Japan is showing us what happens when the world’s most indebted country meets a bond market that won’t cooperate. It’s a slow-motion version of what could happen here—except our debt maturity wall is hitting now.
Think about it:
Japan’s debt-to-GDP is 260%. Ours is pushing toward 130% and rising fast.
Japan had the BOJ propping up its market. We have the Fed shrinking its balance sheet.
Japan’s bond market cracked after a few weak auctions and a political misstep. What happens when the U.S. hits a string of soft Treasury sales and gets downgraded again?
What Japan is telling us is that the bond market does not have infinite patience. Not even for rich countries. Not even for central banks that used to be invincible.
Implications for U.S. Regional Banks
I’ve said it before: regional banks are the canaries in the coal mine.

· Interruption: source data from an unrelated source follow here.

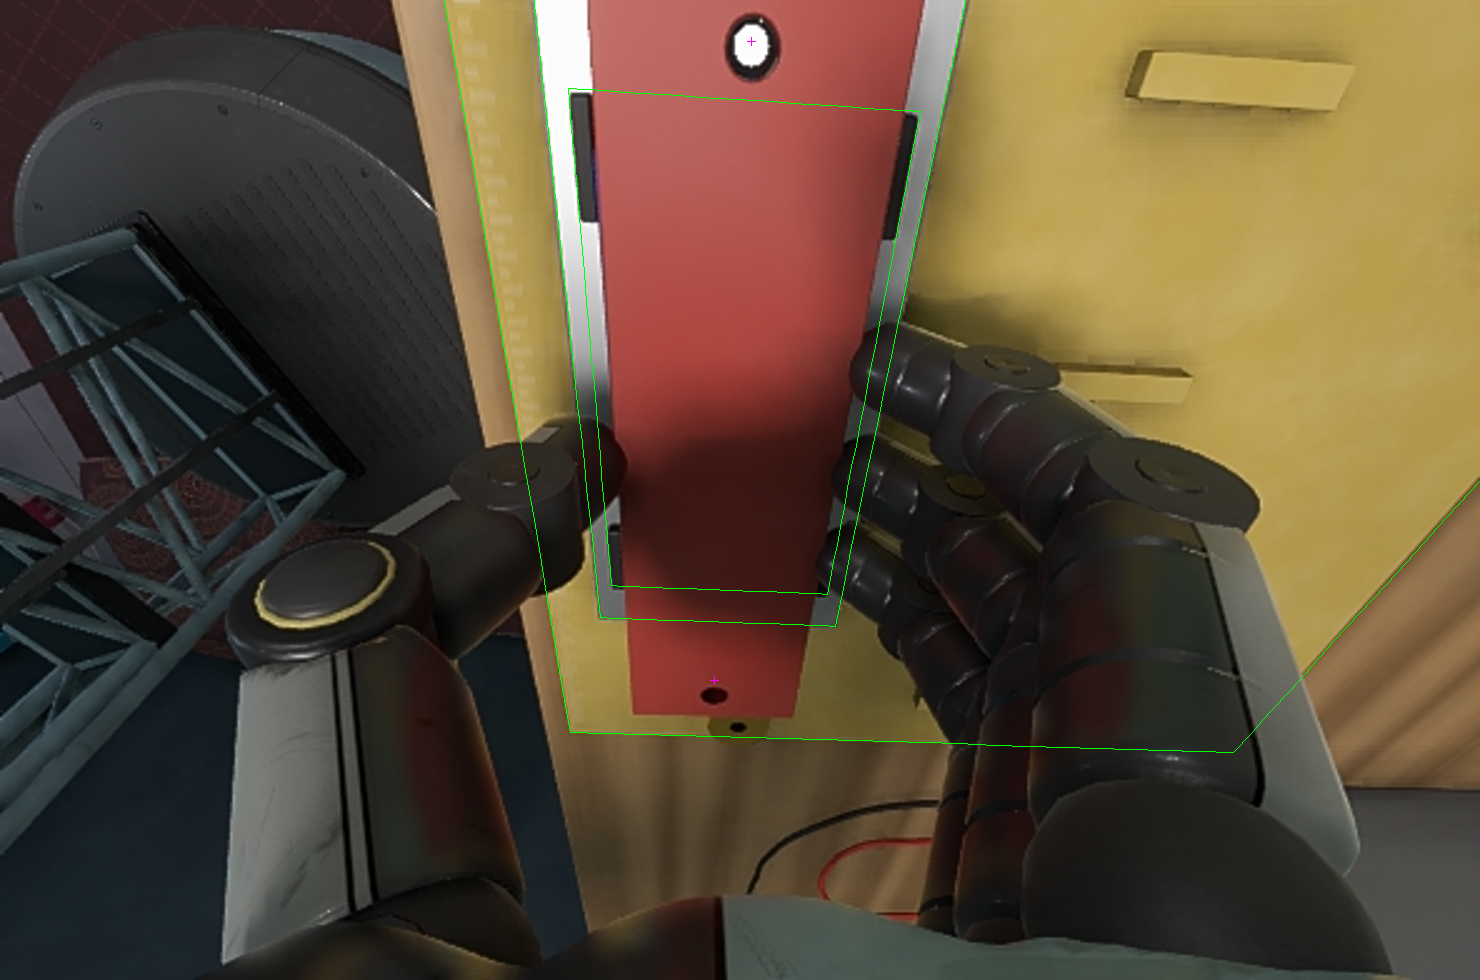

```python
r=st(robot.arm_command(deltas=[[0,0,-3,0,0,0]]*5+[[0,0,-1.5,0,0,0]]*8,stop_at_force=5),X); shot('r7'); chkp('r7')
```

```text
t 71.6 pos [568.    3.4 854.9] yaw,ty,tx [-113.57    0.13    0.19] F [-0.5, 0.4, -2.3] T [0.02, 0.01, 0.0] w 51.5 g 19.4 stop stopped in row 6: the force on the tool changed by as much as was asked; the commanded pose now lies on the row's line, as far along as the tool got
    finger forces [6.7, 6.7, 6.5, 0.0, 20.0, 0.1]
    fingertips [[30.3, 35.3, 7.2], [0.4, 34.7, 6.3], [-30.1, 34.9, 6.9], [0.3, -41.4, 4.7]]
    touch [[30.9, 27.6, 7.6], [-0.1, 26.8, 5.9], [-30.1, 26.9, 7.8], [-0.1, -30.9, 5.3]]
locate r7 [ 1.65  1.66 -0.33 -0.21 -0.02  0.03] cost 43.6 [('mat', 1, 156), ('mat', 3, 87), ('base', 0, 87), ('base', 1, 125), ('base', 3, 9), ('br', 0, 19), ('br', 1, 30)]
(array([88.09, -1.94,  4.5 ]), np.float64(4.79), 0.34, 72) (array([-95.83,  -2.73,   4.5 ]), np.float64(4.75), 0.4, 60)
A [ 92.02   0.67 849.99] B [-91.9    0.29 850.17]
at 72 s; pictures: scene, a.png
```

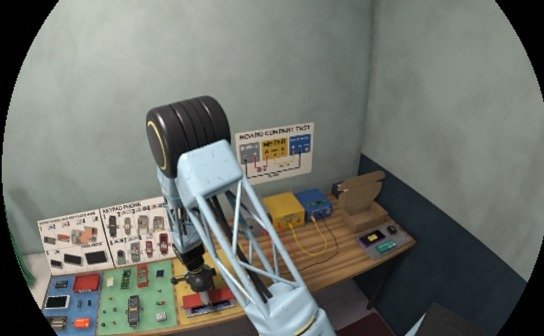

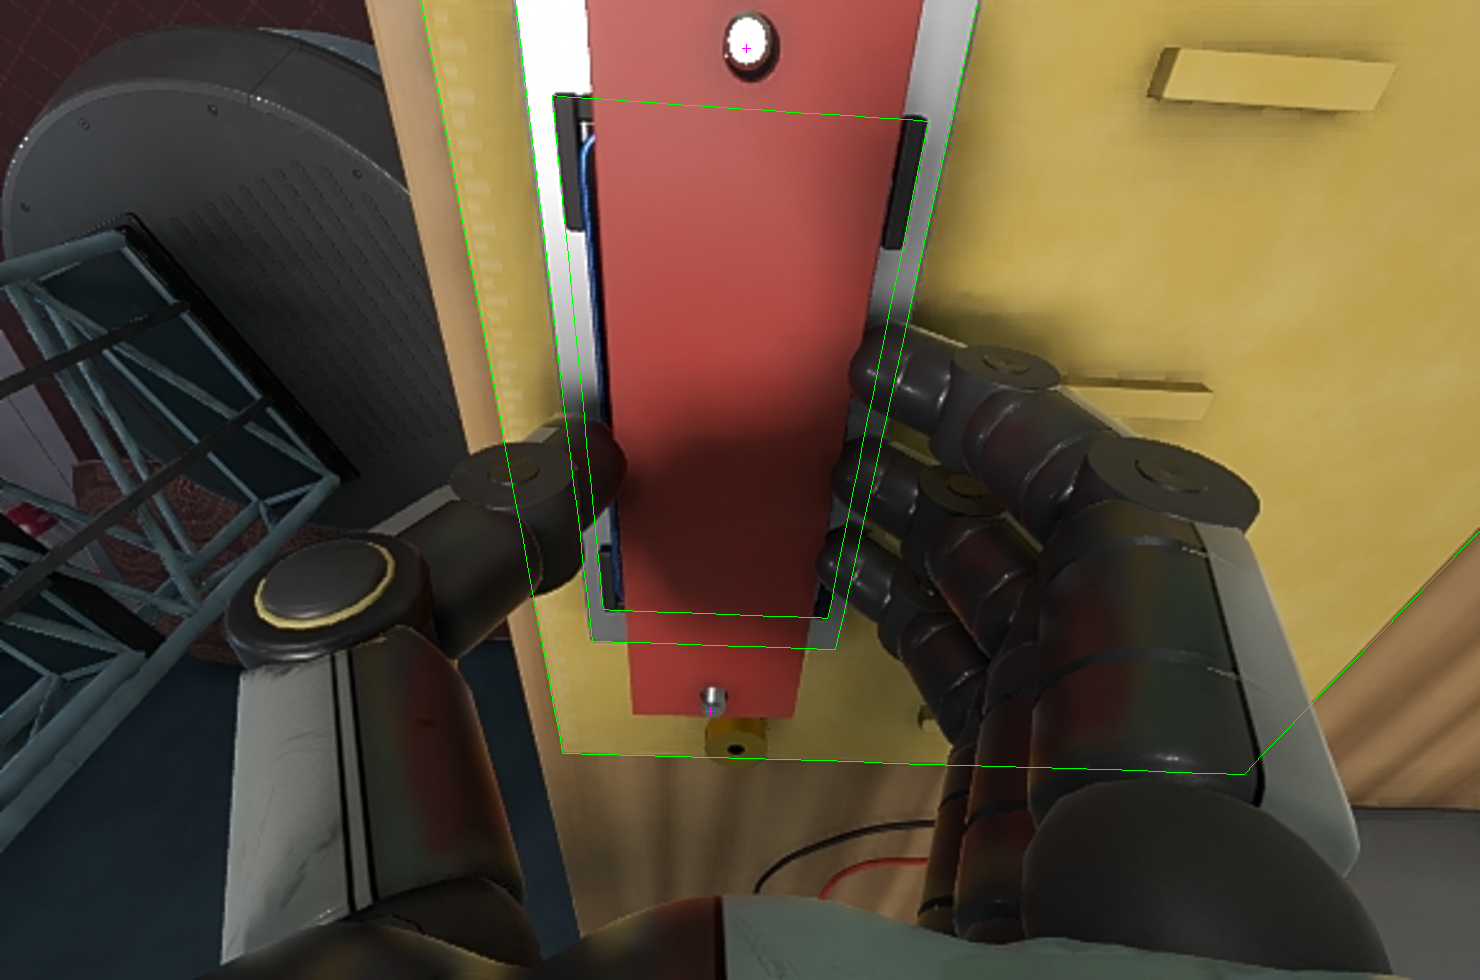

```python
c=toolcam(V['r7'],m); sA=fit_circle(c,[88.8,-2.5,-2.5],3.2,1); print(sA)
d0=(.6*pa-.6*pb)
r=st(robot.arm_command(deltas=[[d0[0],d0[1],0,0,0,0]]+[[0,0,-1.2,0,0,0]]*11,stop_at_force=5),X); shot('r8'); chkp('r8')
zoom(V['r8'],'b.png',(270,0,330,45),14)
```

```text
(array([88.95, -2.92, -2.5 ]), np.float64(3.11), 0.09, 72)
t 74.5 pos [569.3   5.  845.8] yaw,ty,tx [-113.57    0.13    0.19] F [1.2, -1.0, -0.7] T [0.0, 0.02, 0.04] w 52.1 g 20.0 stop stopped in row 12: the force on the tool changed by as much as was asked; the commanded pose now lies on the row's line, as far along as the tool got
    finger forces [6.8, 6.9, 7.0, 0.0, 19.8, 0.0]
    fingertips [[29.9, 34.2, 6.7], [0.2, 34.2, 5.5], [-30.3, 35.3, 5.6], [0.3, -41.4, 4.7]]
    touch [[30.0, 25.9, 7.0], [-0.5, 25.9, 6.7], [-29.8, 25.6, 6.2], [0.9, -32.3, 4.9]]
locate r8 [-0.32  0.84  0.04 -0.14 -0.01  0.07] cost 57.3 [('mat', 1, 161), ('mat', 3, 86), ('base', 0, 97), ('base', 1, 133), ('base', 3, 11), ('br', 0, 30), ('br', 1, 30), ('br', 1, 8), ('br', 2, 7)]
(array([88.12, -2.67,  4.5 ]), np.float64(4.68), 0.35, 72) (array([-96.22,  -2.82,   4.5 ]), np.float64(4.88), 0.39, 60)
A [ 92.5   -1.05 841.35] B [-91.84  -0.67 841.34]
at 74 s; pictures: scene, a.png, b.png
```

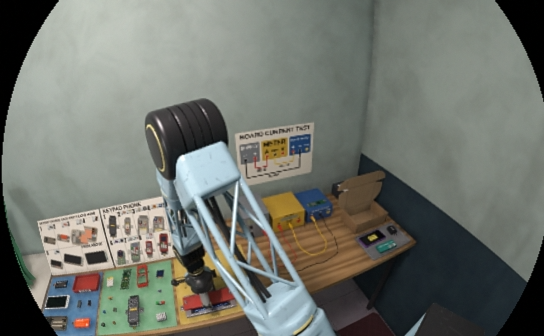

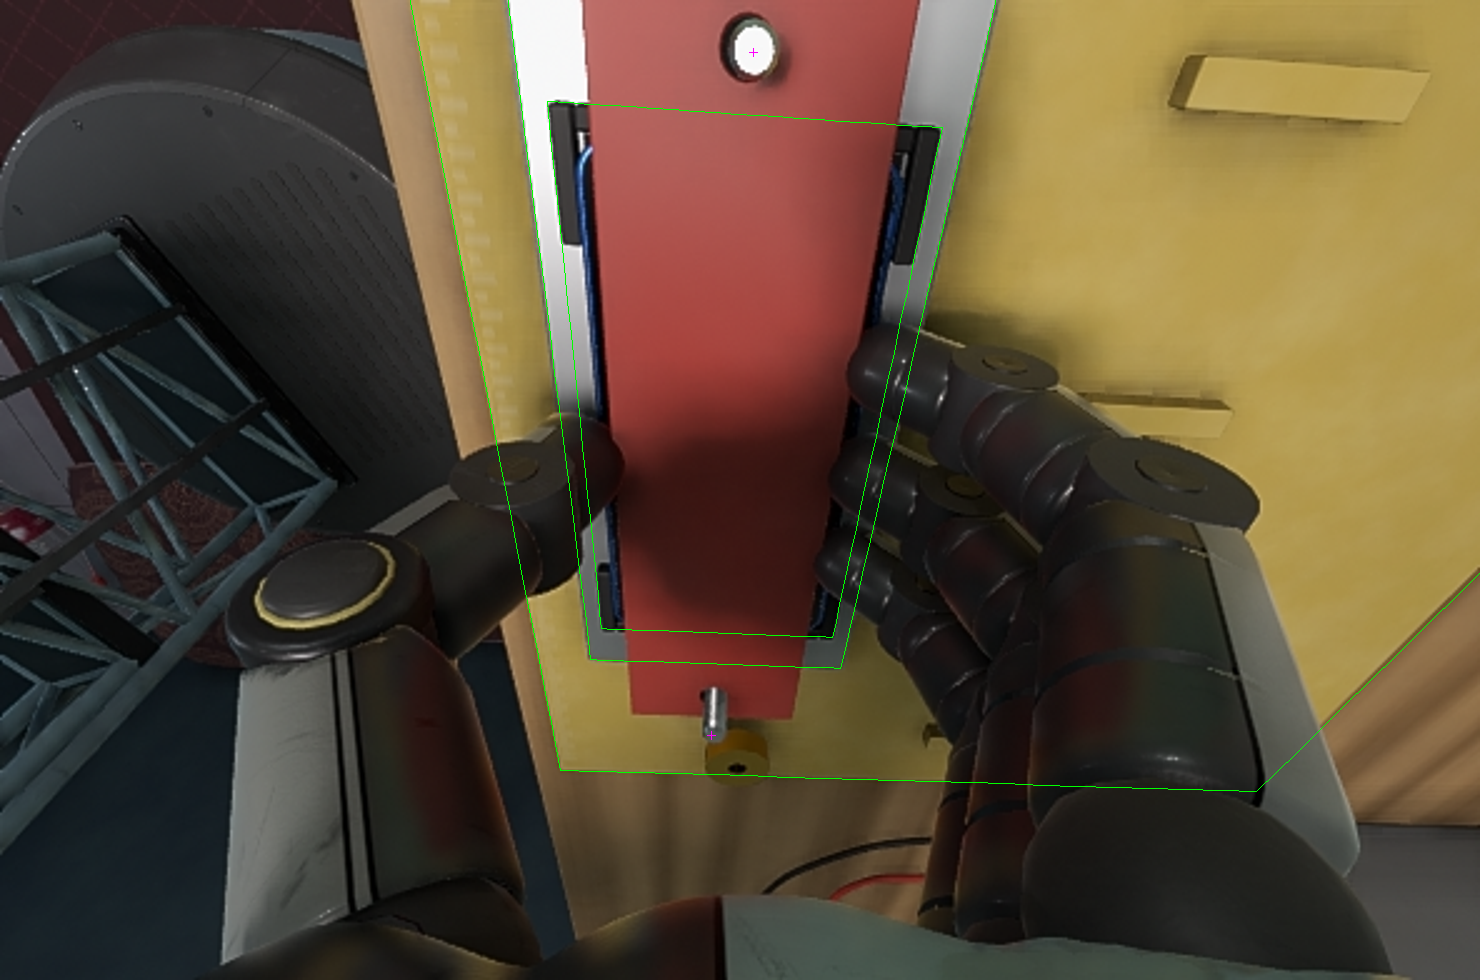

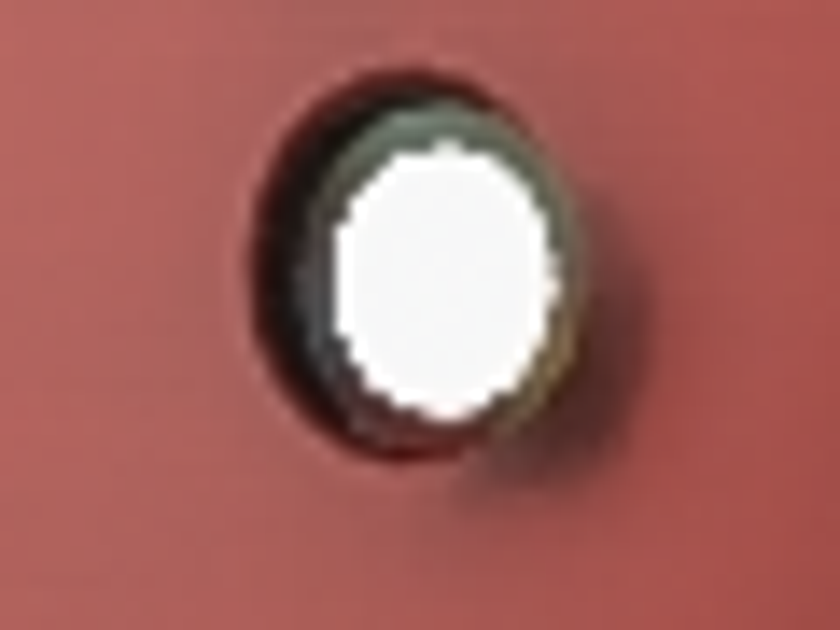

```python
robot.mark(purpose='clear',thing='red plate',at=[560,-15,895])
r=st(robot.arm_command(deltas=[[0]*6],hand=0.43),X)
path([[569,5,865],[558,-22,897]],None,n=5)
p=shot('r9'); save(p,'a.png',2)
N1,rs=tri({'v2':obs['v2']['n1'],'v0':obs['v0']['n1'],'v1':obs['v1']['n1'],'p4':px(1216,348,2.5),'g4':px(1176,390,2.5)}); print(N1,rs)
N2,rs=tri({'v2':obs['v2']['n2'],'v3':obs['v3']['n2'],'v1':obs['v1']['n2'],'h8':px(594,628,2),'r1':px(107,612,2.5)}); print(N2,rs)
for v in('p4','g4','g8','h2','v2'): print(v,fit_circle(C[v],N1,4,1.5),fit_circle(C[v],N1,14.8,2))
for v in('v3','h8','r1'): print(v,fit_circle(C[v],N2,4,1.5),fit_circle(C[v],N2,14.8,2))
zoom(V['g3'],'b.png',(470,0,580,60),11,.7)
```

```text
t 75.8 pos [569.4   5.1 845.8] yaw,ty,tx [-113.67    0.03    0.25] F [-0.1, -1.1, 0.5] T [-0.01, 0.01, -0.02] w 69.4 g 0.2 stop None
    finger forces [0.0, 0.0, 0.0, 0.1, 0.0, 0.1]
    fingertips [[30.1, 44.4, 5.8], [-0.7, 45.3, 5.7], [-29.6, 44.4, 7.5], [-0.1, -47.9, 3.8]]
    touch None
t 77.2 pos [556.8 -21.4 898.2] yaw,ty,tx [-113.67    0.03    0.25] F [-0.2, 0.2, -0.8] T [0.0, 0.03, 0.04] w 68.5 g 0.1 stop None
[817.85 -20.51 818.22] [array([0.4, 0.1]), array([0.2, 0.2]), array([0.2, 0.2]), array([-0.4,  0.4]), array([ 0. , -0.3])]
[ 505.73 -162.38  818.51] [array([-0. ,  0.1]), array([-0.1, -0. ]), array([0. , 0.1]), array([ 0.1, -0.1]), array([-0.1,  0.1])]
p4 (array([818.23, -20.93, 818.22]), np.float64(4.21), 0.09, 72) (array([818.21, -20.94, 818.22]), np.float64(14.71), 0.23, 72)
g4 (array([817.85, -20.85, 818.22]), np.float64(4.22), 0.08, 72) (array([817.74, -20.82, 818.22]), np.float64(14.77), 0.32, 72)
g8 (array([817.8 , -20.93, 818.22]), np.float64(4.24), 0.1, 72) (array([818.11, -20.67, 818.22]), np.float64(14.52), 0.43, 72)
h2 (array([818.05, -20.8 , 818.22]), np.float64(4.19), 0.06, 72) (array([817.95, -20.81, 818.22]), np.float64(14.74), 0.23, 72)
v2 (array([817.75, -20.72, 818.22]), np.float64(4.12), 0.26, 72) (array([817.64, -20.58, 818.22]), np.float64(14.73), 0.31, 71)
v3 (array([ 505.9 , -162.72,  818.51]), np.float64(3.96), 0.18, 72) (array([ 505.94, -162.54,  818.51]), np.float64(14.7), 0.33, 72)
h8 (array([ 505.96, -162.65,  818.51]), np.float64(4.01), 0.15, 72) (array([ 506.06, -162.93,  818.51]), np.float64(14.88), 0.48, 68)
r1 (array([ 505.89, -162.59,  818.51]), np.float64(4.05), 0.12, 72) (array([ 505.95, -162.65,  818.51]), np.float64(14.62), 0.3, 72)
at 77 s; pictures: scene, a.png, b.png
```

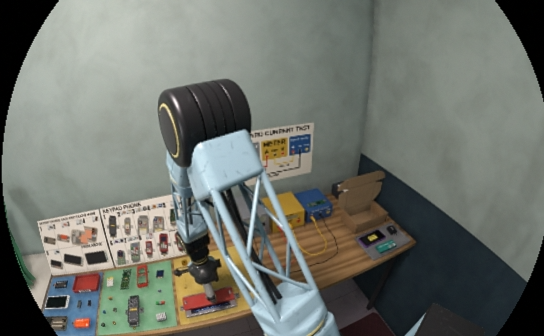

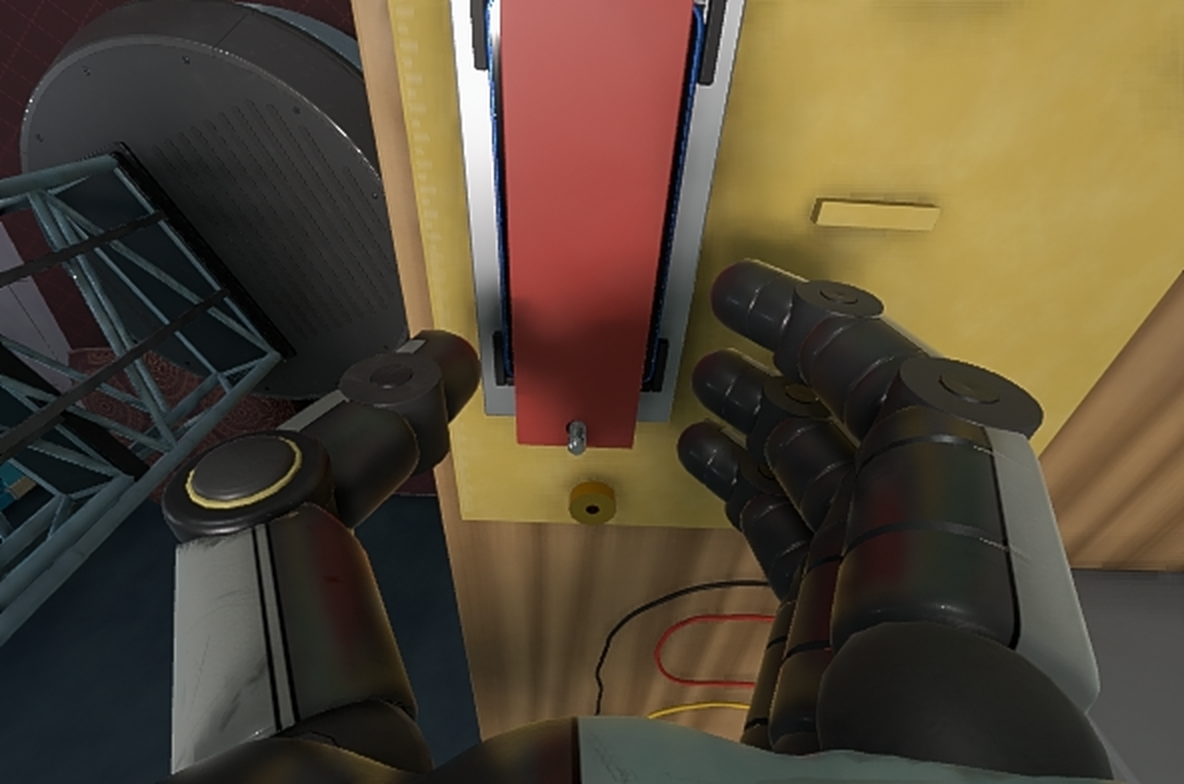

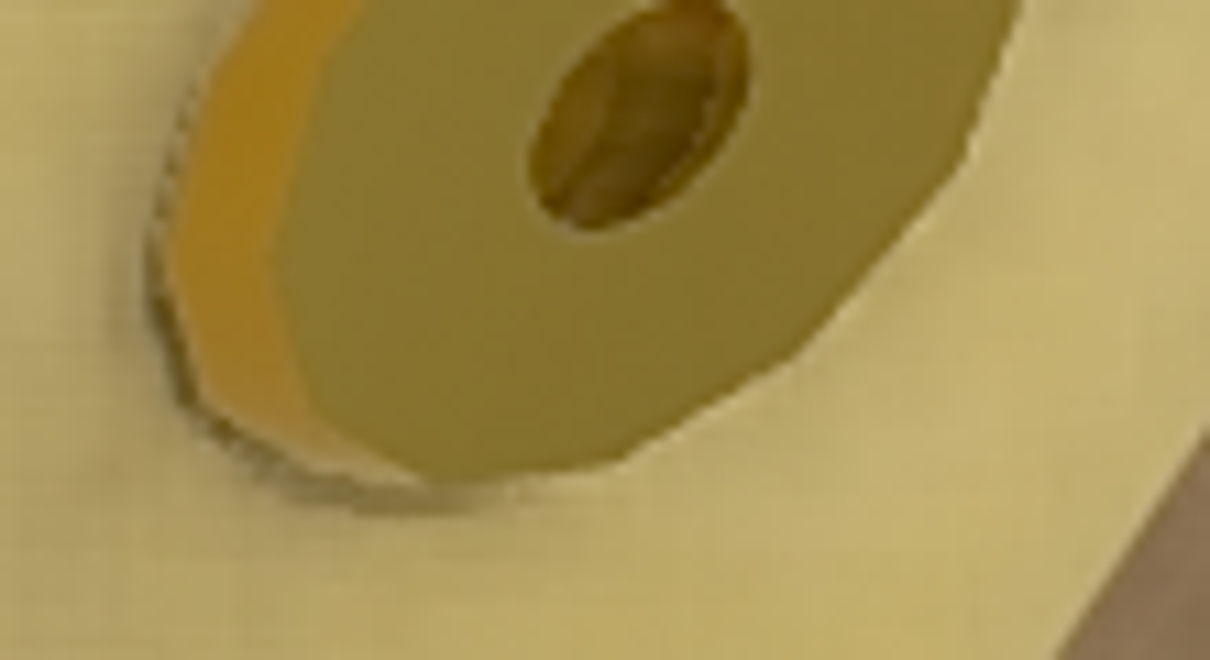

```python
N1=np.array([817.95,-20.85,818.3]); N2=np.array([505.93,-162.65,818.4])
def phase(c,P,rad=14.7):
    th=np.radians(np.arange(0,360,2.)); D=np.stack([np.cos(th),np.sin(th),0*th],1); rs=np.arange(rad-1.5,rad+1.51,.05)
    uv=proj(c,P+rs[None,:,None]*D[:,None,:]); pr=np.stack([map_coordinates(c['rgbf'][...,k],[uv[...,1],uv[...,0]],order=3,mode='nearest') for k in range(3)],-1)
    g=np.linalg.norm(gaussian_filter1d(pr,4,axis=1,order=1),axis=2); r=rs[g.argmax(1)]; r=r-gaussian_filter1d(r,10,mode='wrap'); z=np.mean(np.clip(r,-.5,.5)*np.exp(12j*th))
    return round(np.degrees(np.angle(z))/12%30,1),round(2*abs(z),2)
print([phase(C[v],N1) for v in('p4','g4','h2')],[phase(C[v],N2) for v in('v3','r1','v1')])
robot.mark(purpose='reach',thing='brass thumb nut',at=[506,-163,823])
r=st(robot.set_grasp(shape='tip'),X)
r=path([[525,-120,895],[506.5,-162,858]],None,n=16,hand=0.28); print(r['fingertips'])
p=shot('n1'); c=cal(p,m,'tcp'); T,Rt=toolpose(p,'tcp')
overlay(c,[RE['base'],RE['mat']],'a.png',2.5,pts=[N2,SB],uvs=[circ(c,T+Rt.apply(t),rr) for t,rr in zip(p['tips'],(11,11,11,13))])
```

They hold long-dated Treasuries and mortgage-backed securities. When yields rise, the market value of those assets falls. That’s not a theoretical loss. That’s the kind of thing that blew up Silicon Valley Bank.
Japan’s bond blowout is now feeding into that cycle. As Japanese yields rise, so do U.S. yields. The 10-year Treasury is hovering around 4.9%. The 30-year is above 5%.
That’s punishing for banks who are still sitting on unrealized losses. Those losses widen. Liquidity tightens. And regulators get nervous.
We’re already seeing whispers of more bank consolidation. More stress in commercial real estate. More pressure on deposit flight as savers chase better yields.
This isn’t just a monetary story. It’s a credit story. And Japan’s experience is turning up the heat.
The Trap Japan—and Maybe the U.S.—Is In
The trap is simple:
You borrow like rates will stay at zero forever.
Then inflation picks up.
Then rates rise.
Then your interest expense balloons.
Then your central bank has to either let yields run wild or start monetizing again.
Either way, confidence breaks.
Japan is living that cycle in real time. The BOJ tried to step back. Markets panicked. Now they’re stuck.
They can’t afford to keep buying bonds at scale (it weakens the yen and fuels inflation). But they also can’t afford to stop (the bond market is cracking).
The U.S. is getting close to that same decision point.
If the Fed cuts too aggressively, they risk fueling inflation and spooking Treasury markets. If they don’t cut, they risk hurting regional banks and tanking growth.
There are no easy answers. Just hard math and harder tradeoffs.
What Comes Next
I don’t know if Japan’s bond market collapse will be the trigger for a broader global crisis.
But I do know this: it changes the game.
It shows us that markets are waking up. That central banks can’t always protect us. That deficits matter when they intersect with inflation and a loss of confidence.
It also shows us how interconnected everything has become. A failed auction in Tokyo can spike yields in New York. A political misstep in Japan can rattle portfolios in California.
The Debt Wall is no longer an abstract idea. It’s becoming a lived reality.
And if we’re paying attention, Japan is giving us the warning shot.
The question is whether we’ll heed it—or repeat it.
Final Thought
The cracks we're seeing in Japan’s bond market aren't just local issues—they're global warning signs. We still have a window of opportunity to change course, to face fiscal realities head-on, and to rebuild trust before our own bond markets deliver a similar wake-up call.
Japan is now demonstrating vividly that debts can't rise indefinitely without consequence, and that confidence, once lost, is extraordinarily difficult to regain. We must heed this lesson, because if we don’t, Japan's current struggle may become our own.